Could a blood test predict dementia early?
UC San Diego research links a blood marker to dementia risk
Scientists at the University of California, San Diego, have identified a blood signal that may indicate dementia risk decades in advance. The study centers on the idea that biological changes linked to neurodegenerative disease can appear in the bloodstream long before symptoms begin.
If validated in larger, longer follow-up studies, such a marker could shift dementia care from a mostly symptom-based approach toward earlier risk identification. That matters because dementia prevention and early intervention strategies—whether lifestyle changes, monitoring, or future disease-modifying treatments—are generally more actionable before extensive brain damage occurs.
A decades-early signal would also have practical implications for public health and clinical research:
- Earlier screening could help target high-risk groups for monitoring and enrollment in trials.
- Risk stratification could improve trial design, allowing studies to focus on people more likely to decline.
- Clinicians could begin discussions sooner, helping families plan while patients are still able to participate in decisions.

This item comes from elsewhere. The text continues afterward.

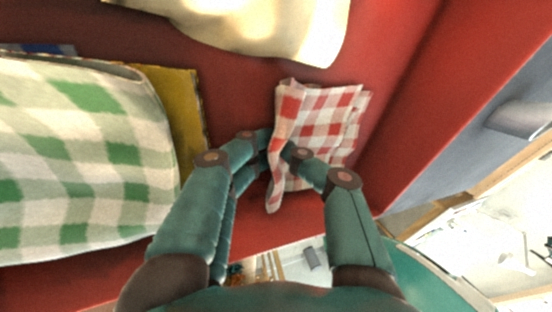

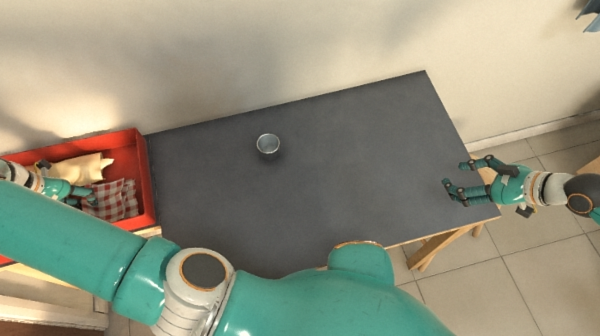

However, timing is only useful if the marker is accurate enough. The provided coverage does not include details on how strong the association was, how the test performed in different populations, or whether it predicts specific dementia types versus general cognitive decline. Those specifics will be key for determining whether the finding can move from research into routine use.
Overall, the development adds to growing momentum around blood-based diagnostics—an area of medicine where the promise is convenience, scalability, and the ability to detect disease-related signals far earlier than brain imaging or cognitive testing alone can.
Still, it’s best viewed as an early step pending confirmation.